Maior parte do vestuário que possuía era destinado ao espectáculo, logo demasiado desinibido para a ocasião.

– Mana, que estás a fazer?- perguntou Christian, encostado à ombreira da porta do quarto.- Que bagunça!- acrescentou, assim que olhou para o colchão.

– Não sei o que hei-de vestir!- expliquei-lhe.

Ele percebeu rapidamente o meu objectivo supremo.

– Para o encontro?- inquiriu.

Acenei, corando.

Aquele seria o meu primeiro encontro, logo o entusiasmo tinha colocado, indeterminadamente, a minha racionalidade KO. Queria estar no meu melhor na tarde de hoje para, assim, aproveitar o melhor daquela estreia. Christian, ao olhar-me, chegou a essa mesma conclusão.

– Posso ajudar?- perguntou-me. A ideia do meu irmãozinho do “ajudar” era simples e, tenho que admitir, eficaz. Ele decidiu que eu vestiria as minhas melhores roupas enquanto ele avaliava o quão apropriadas eram.

Depois de pronta, desfilei pelo meu quarto.

– Saia demasiado curta!- exclamou Christian.

– O quê?- inquiri, confusa. Os rapazes não gostavam de ver o corpo das mulheres?

Ele fitou-me como se eu fosse a maior idiota do mundo.

– Não é que eu perceba muito disto…- começou.- Mas se eu convidasse alguém para sair não iria gostar que ela andasse a mostrar as pernas aos outros homens.

Fazia sentido. Mas duvido que Lysandre se sinta assim. Aquele encontro não era romântico nem nada do género…pois não?

Troquei de roupa e, mais uma vez, desfilei pelo quarto. Christian não hesitou:

– Muito decote!

– Ah!- suspirei. Estava pronta para lhe ripostar um “O que é bom é para se ver”, mas mudei logo de ideias- não queria testar em demasia a paciência do meu irmão.

Voltei a entrar e a sair do vestuário. Volte a vestir e a despir, quase aleatoriamente, roupas. Christian, por sua vez, repetia as frases “Demasiado curto” e “Consigo ver-te o rabo/as maminhas”.

Cansada de tanto desfile, mergulhei na cama, ao seu lado.

– Desisto!- exclamei.- És um júri difícil de agradar!

Ele não me respondeu. Espetou o polegar no queixo e os restantes dedos nos lábios: a sua postura enquanto pensava. De rompante, levantou-se deixando-me cair da cama, atirando-me para o chão.

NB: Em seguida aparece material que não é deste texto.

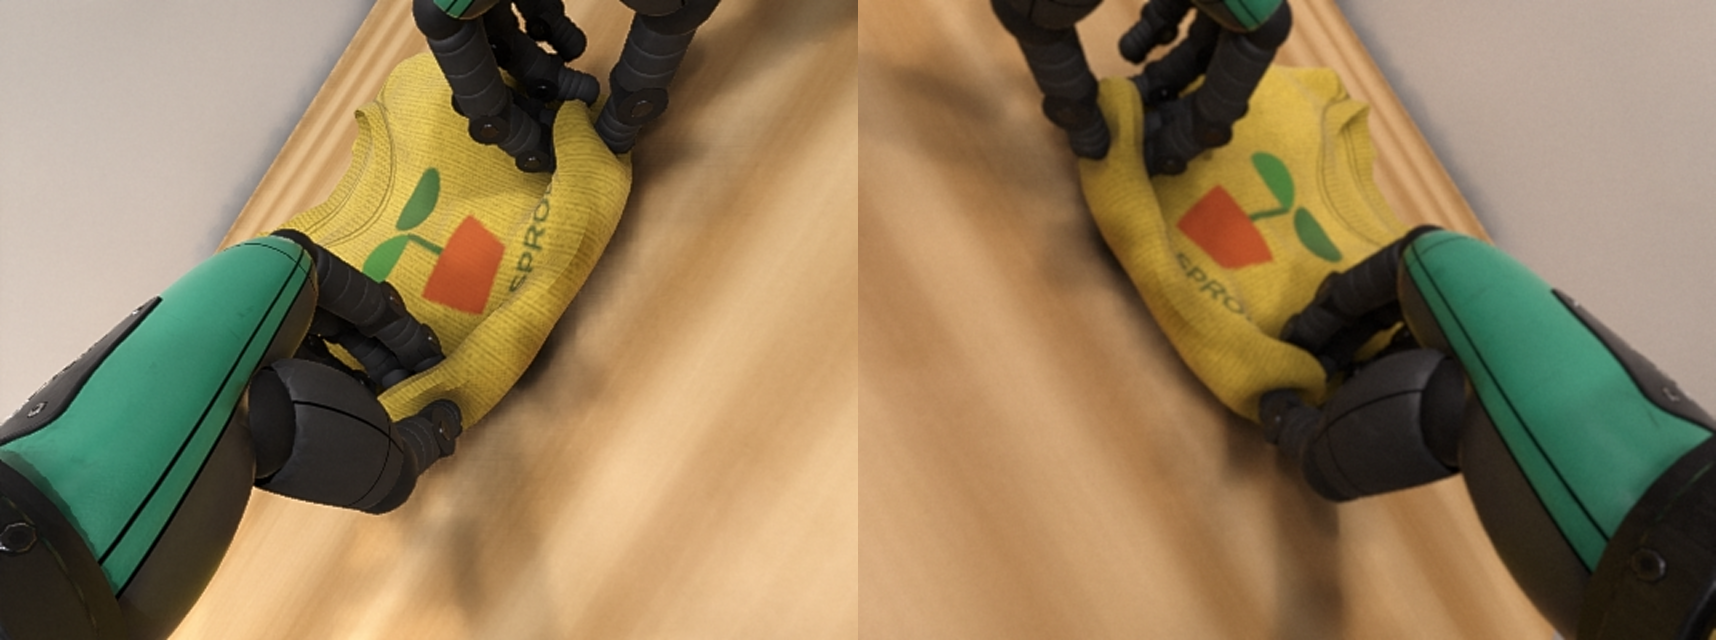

– Auch!- gritei enquanto massajava o meu rabo.- Porque fizeste isso?

Chris ignorou-me.

– Tive uma ideia!- exclamou ao sorrir-me. – Já venho!

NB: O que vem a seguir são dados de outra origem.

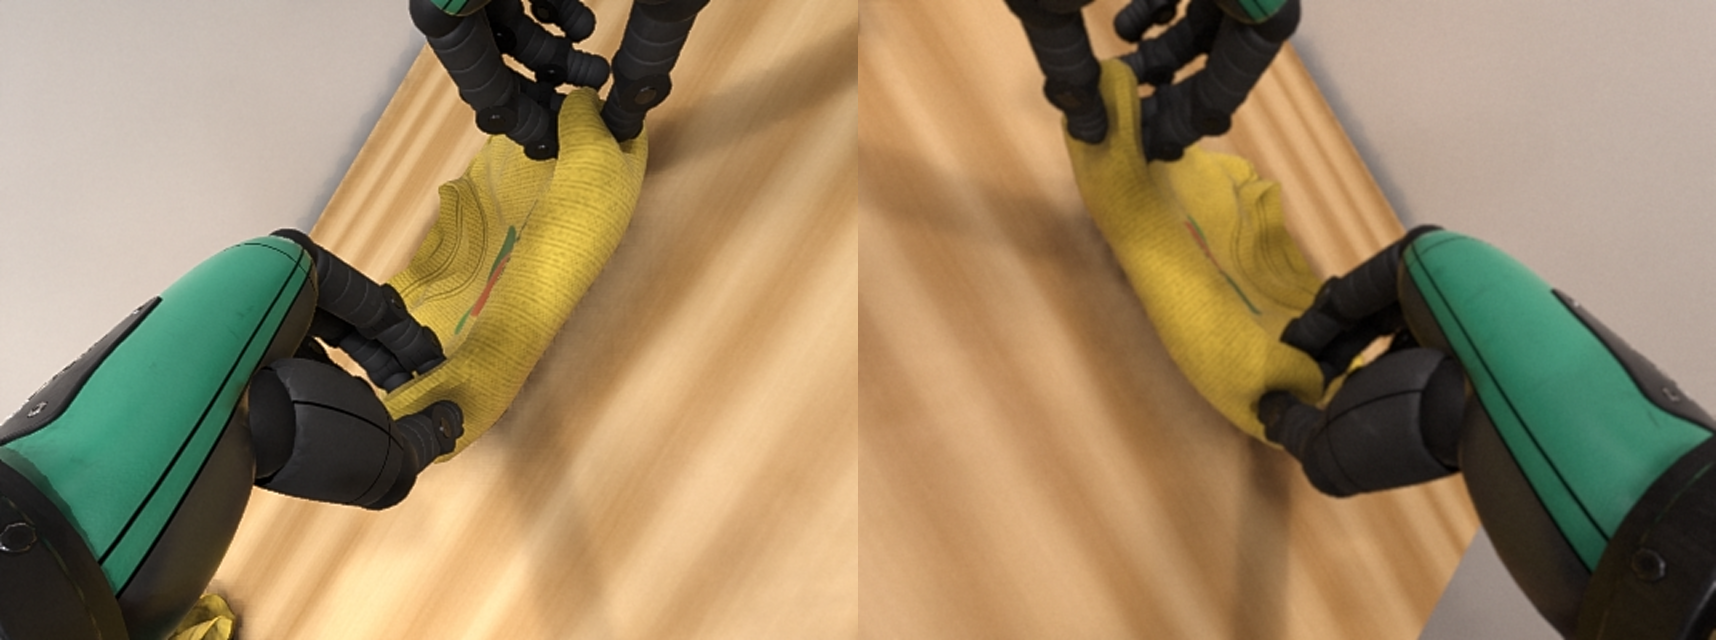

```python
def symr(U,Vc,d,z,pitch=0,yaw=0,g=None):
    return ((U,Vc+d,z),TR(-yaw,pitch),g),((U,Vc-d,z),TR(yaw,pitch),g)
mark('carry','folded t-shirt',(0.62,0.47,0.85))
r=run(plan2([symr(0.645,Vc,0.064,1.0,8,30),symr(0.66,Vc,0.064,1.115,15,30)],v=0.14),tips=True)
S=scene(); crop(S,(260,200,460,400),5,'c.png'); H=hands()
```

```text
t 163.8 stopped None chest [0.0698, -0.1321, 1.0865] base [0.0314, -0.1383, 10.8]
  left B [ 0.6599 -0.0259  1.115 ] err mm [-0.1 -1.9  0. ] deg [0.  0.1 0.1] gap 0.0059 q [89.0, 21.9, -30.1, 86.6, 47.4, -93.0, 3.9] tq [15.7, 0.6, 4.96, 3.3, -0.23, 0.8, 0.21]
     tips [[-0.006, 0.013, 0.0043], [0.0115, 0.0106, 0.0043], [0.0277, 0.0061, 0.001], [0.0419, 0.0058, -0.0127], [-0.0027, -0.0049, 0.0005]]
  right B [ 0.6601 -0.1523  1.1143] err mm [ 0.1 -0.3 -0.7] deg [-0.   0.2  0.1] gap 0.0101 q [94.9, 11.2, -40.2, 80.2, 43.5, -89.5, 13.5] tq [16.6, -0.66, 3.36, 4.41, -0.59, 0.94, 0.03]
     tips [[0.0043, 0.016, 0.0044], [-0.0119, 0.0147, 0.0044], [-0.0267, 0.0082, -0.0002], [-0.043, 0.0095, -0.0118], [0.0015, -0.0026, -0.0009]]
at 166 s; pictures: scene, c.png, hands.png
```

Saiu do quarto. Enquanto o esperava, pensei se todo aquele esforço valeria a pena. Será que Lysandre é a boa pessoa que aparenta ser? Será que este encontro não é mais que uma mentira? Será que, no final do dia, chegarei a casa desiludida e magoada?

Não sabia o que pensar. Sempre que tentara confiar em alguém, sempre que tentara dar uma segunda oportunidade, sempre que tentara algo novo…acabava sempre em desastre: as minhas espectativas nunca eram cumpridas.

Finalmente (e para bem do meu cérebro), Christian voltou. Trazia consigo um vestido vermelho, florido, que me taparia os seios e me chegaria aos joelhos. Amei-o assim que o vi.

– Onde o encontraste?- perguntei ao meu irmão, enquanto analisava, apaixonada, todo o pormenor do tecido.

– Não o mereces, já que ainda não me contaste quem é o teu par para o encontro…- começou ele.- Arrisquei a minha vida para te trazer esta roupa.

Olhei novamente para o vestido e reconheci de onde já o tinha visto.

– Não o posso usar, Chris.- disse-lhe. Aquele tecido já tinha tentado esconder os pneus do corpo da minha tia (missão impossível).

– Esmeralda depois de todo o esforço que fiz, não podes dizer que não!

– Mas se a tia descobre estás…frito!- escolhi as palavras. Christian não podia ouvir asneiras.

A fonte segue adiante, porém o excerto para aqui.